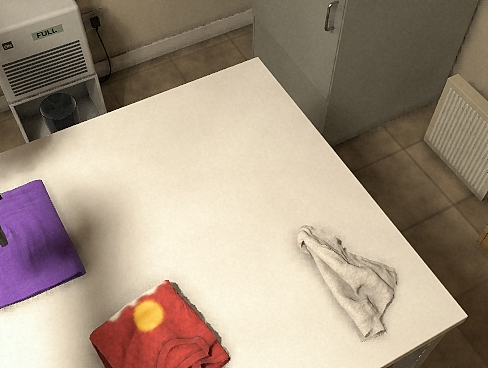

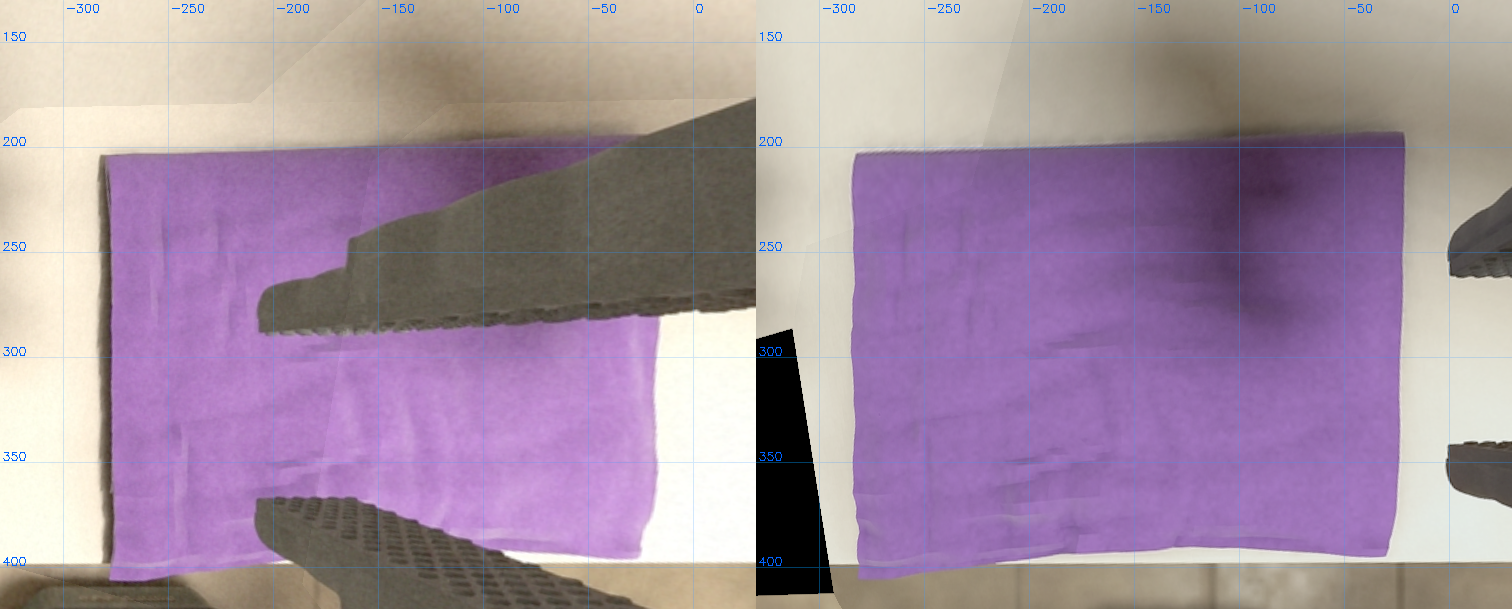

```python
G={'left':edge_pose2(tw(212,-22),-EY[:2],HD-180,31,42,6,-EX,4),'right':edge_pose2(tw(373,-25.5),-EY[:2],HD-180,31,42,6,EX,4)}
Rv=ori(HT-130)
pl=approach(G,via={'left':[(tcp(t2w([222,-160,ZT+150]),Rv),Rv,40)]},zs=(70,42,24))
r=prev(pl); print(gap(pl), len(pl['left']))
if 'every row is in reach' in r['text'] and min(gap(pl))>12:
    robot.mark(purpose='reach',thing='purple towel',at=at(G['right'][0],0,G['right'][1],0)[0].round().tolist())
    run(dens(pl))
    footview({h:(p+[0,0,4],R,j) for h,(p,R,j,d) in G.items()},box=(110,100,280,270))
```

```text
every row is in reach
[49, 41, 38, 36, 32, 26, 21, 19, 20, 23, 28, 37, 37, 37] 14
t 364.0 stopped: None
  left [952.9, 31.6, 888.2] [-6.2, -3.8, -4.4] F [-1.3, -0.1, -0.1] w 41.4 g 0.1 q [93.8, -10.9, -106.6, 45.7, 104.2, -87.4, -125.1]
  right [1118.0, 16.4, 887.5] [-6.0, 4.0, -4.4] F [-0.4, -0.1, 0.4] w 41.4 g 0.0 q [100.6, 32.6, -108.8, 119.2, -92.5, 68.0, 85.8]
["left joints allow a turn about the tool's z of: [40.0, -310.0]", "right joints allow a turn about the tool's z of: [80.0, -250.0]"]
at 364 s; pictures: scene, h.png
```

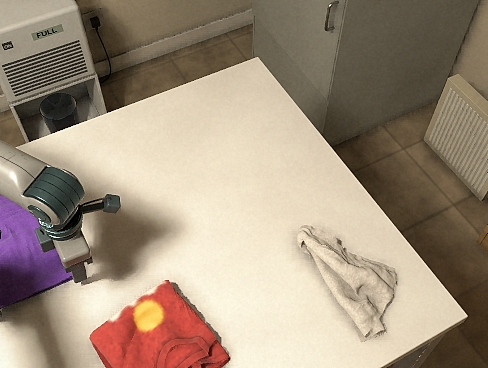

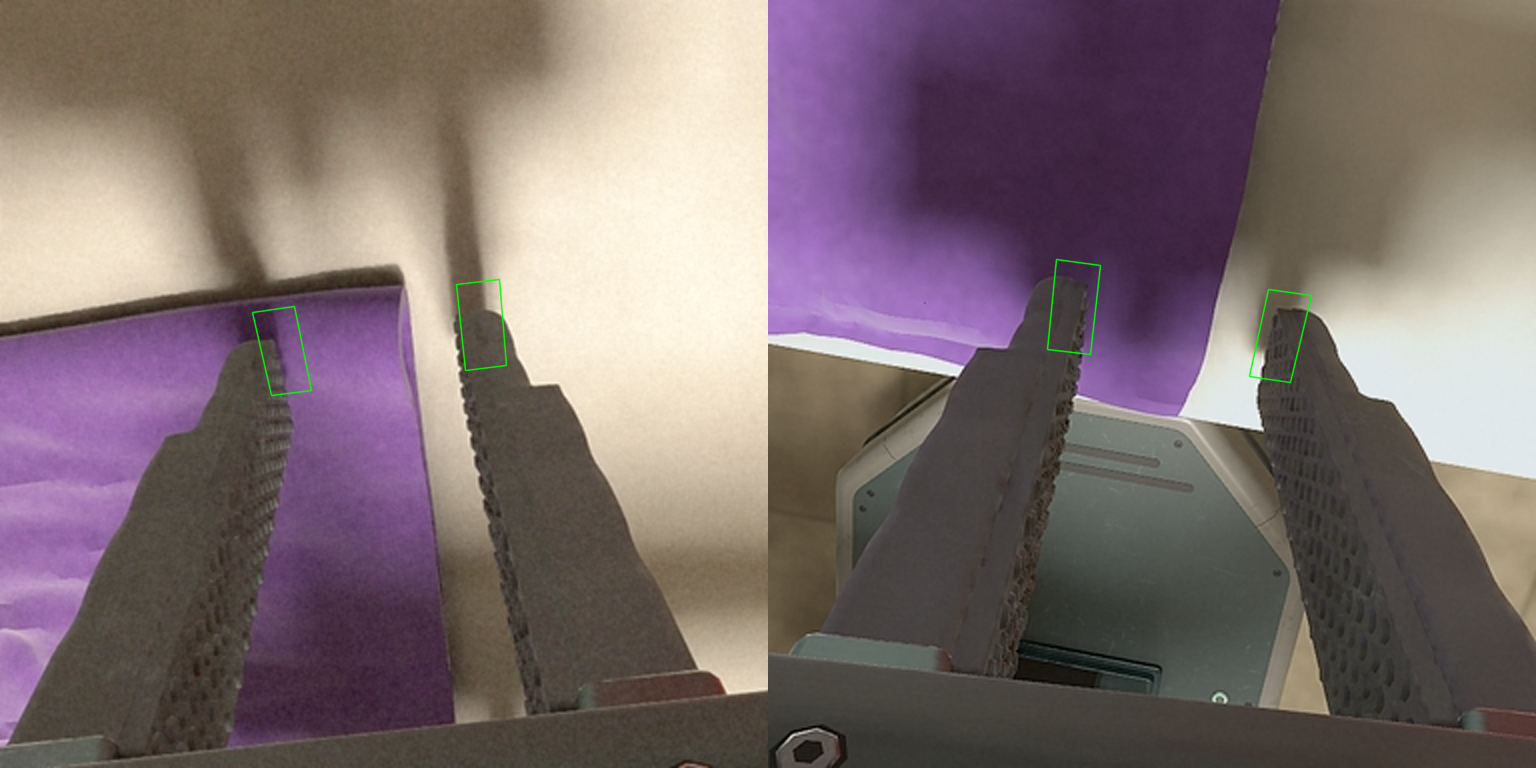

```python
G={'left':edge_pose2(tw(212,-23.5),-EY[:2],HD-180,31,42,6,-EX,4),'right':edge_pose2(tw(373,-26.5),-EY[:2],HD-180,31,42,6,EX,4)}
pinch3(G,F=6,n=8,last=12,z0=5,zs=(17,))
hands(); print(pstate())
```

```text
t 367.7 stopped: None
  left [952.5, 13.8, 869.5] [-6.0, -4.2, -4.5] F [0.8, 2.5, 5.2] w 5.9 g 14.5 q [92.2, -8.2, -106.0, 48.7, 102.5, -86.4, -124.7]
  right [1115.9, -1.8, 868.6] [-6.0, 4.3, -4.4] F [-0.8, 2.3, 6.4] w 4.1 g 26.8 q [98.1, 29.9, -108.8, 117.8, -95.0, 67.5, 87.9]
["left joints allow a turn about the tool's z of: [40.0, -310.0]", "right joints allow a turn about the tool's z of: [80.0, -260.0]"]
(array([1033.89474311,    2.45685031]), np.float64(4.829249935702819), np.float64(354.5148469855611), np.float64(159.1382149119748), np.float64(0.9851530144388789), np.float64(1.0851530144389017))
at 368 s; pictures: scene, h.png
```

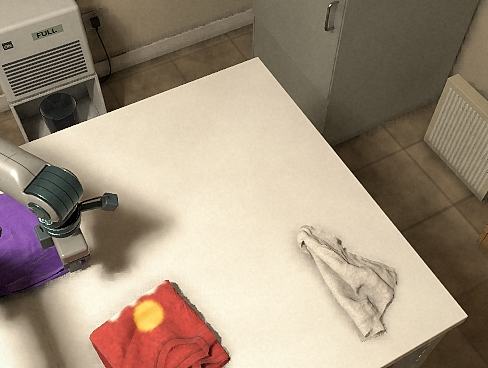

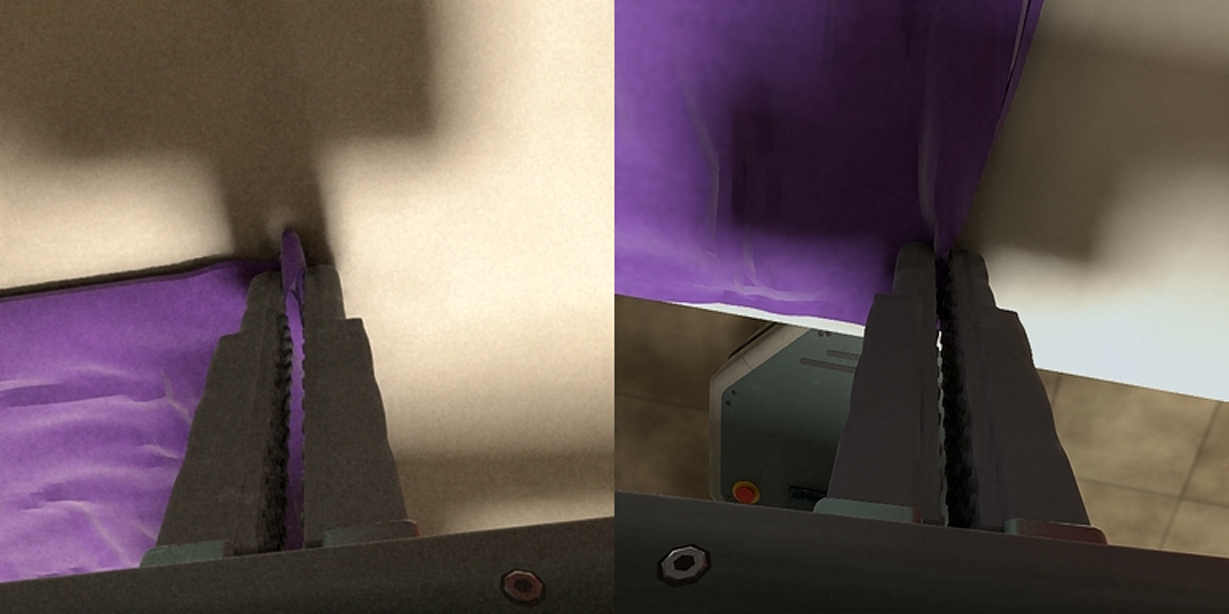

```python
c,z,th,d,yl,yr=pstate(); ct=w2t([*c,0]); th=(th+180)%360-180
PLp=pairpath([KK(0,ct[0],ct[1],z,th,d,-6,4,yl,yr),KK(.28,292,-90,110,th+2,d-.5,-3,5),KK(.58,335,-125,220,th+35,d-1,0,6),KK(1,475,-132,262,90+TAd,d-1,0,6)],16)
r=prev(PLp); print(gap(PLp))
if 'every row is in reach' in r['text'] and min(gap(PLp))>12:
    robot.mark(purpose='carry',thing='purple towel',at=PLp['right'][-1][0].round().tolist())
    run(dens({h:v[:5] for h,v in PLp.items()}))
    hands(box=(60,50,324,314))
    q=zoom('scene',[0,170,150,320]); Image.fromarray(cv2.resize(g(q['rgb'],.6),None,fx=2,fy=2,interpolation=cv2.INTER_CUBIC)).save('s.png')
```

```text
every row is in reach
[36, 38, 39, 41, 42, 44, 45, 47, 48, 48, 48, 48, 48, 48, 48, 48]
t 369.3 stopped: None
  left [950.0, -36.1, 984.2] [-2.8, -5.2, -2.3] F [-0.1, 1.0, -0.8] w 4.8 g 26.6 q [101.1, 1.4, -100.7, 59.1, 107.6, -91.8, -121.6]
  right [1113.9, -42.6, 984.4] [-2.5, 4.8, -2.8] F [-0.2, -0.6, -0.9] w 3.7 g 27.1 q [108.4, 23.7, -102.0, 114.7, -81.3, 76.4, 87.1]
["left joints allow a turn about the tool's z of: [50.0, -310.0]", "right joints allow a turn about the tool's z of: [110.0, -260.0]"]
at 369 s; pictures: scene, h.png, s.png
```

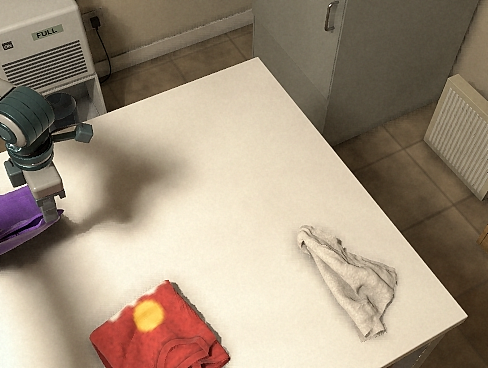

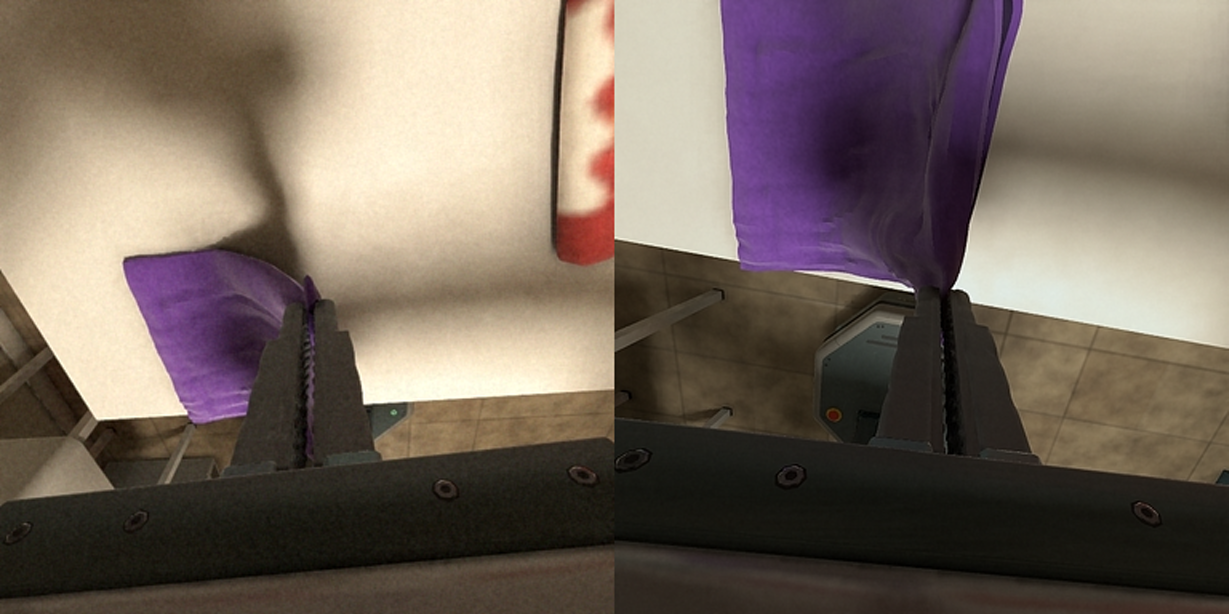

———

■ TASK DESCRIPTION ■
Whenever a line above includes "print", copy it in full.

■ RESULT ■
r=prev(pl); print(gap(pl), len(pl['left']))
hands(); print(pstate())
r=prev(PLp); print(gap(PLp))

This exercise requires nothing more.